Wednesday, December 07, 2005

Grady 'Bleepin' Little New Dodger Chowd



Once there was a time when you never had to ask, "Who's the manager of the Dodgers?" Not on Dec. 6. Not on July 6. Not on any month of any day of any year.

But of course, that was your grandfather's Dodgers. And your father's Dodgers. The Dodgers who made one -- count 'em, one -- managerial change in 42 years, from 1952 (dawn of the Walter Alston era) to 1996 (end of the Tommy Lasorda era).

Those Dodgers, however, aren't these Dodgers -- the Dodgers who Tuesday named Grady Little as their fourth manager in nine years.

Not that they don't still talk like they're the Dodgers of Koufax and Snider and even Hershiser, you understand.

Lasorda himself marched up to the podium to be part of Tuesday's festivities -- and reminded the world that Little was "joining the greatest organization in baseball."

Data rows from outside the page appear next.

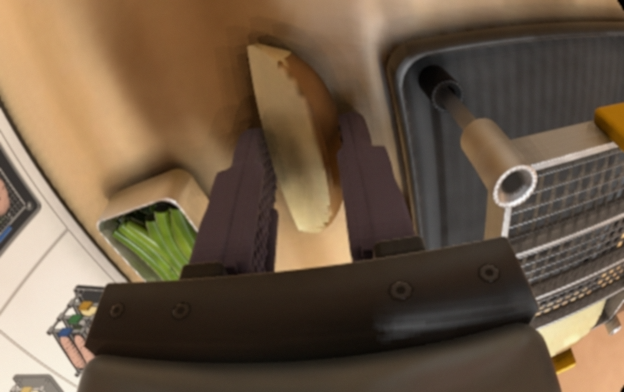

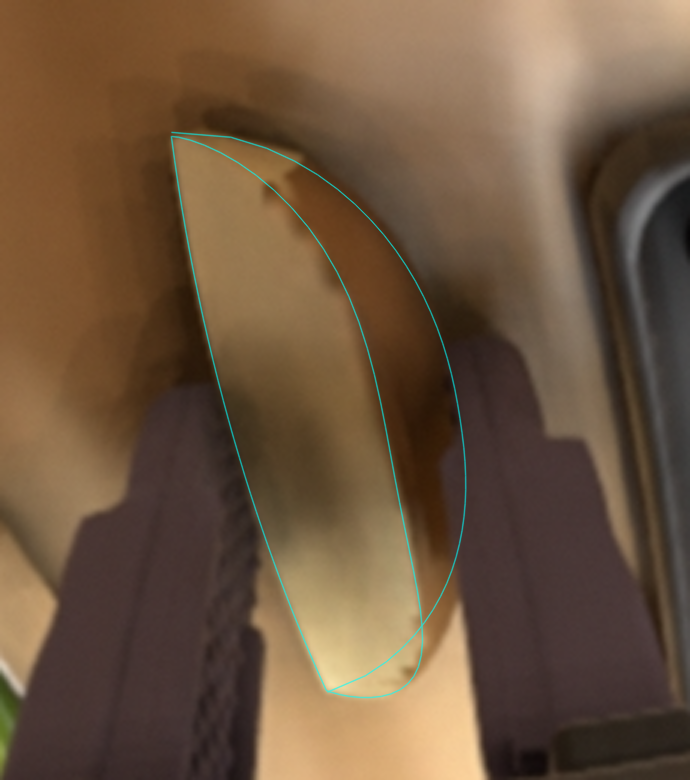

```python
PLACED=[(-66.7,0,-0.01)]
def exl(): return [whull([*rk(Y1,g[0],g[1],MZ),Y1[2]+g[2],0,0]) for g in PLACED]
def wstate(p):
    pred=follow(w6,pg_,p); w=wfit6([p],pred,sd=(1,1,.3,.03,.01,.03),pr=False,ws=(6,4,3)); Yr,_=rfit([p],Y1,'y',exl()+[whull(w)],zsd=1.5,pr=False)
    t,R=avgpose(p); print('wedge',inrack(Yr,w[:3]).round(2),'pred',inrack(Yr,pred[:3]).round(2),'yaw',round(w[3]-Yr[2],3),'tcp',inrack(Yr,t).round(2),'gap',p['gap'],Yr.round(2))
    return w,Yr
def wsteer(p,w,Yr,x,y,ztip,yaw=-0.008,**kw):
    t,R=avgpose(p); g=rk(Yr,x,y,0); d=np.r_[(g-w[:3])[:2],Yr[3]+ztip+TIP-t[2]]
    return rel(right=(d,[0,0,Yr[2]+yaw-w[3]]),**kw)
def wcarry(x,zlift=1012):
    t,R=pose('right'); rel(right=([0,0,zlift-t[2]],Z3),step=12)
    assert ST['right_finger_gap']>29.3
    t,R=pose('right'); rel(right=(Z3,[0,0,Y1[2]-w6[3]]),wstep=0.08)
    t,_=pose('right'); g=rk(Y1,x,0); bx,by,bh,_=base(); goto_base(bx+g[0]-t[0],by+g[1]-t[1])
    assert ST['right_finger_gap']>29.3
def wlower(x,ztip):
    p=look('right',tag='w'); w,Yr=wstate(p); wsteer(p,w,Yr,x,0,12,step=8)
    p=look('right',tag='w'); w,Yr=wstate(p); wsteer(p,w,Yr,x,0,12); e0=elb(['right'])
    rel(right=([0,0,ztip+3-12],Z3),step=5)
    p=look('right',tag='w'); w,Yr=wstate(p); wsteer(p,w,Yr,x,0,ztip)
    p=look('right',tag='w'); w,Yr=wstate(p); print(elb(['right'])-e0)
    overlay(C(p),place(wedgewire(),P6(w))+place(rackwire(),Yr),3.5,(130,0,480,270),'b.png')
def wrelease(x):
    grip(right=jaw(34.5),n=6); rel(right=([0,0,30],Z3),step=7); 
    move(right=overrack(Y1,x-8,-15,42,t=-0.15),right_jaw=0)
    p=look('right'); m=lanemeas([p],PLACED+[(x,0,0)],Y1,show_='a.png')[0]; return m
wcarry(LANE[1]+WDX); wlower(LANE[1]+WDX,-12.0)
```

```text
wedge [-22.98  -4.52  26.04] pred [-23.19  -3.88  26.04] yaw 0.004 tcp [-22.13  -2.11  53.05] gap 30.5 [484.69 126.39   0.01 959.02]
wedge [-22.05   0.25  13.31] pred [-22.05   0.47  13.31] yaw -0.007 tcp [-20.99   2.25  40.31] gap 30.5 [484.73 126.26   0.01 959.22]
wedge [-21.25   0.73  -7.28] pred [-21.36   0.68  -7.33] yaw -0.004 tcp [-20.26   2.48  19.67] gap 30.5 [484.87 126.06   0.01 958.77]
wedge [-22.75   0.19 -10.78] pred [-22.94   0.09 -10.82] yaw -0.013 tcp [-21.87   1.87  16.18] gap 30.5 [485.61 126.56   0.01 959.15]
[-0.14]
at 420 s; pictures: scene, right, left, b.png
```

Right you are there, Tommy. There probably has never been a better time to bleed away in Dodger Blue ...

Well, except for that 59-89 record the 2005 juggernaut rolled up (or down) in its last 148 games. And the not particularly ceremonious dumping of the previous GM, Paul DePodesta, 20 months into a five-year contract. And the 65 days it took them to hire a manager, during which time they seemed to be interviewing every potential candidate but Vin Scully.

So now here it is, December already. And we've seen a team (the Toronto Made of Green Jays) spend $102 million on two pitchers this winter before the Dodgers could even figure out who was going to manage their team. Which is no way to run an offseason.

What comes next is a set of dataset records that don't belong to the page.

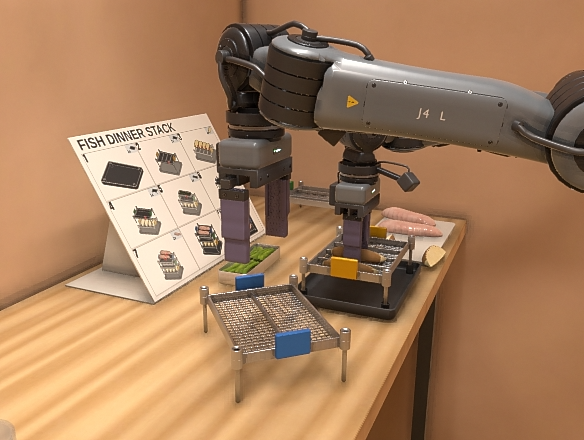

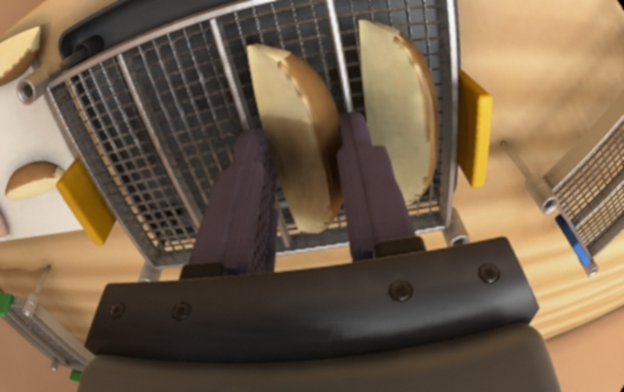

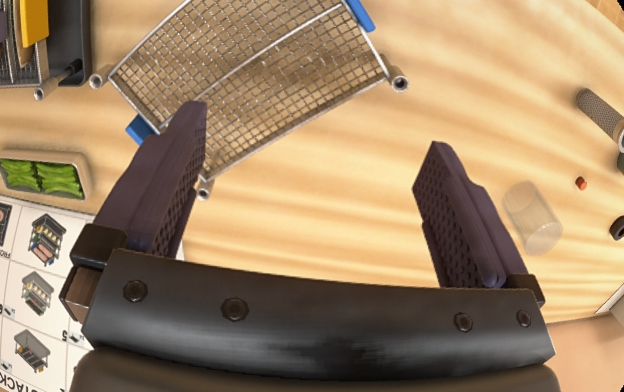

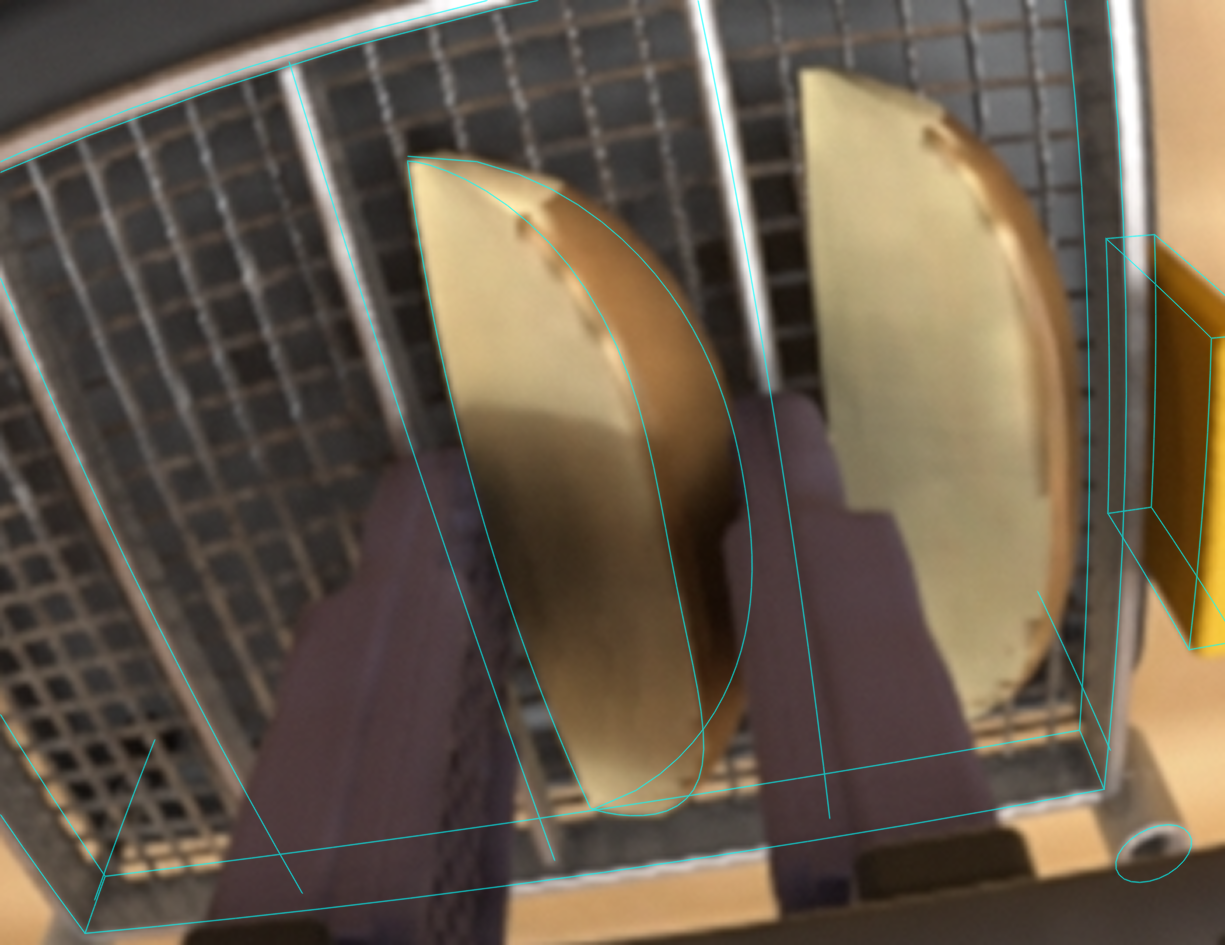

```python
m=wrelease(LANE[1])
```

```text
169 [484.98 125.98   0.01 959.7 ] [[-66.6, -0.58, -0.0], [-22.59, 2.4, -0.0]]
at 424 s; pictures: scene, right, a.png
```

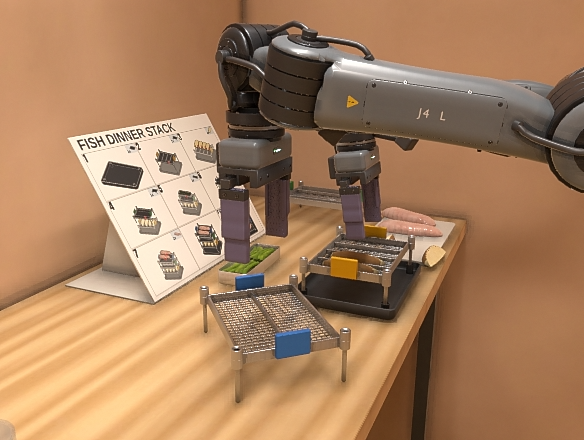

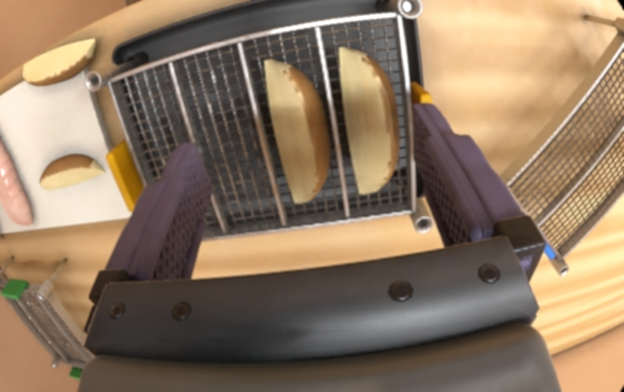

Fortunately, however, nobody needs to explain this to the new GM of this outfit, the ever-astute Ned Colletti, who seemed to exude an eminently realistic grasp of the limitations of the team he is handing over to this new manager of his.

"We probably need to find ourselves another outfielder," Colletti said. "And maybe some help at first base. And third base ... Another starting pitcher ... Lefty in the bullpen.

"Other than that," Colletti deadpanned, "I think we're pretty well set."

Insert laugh track here.

And when you're finished laughing, you might recall that those Dodgers of yesteryear were never a laugh-track kind of franchise. Not unless Lasorda was hanging around the cage, reciting the highlights of his latest chicken-dinner speech, anyway.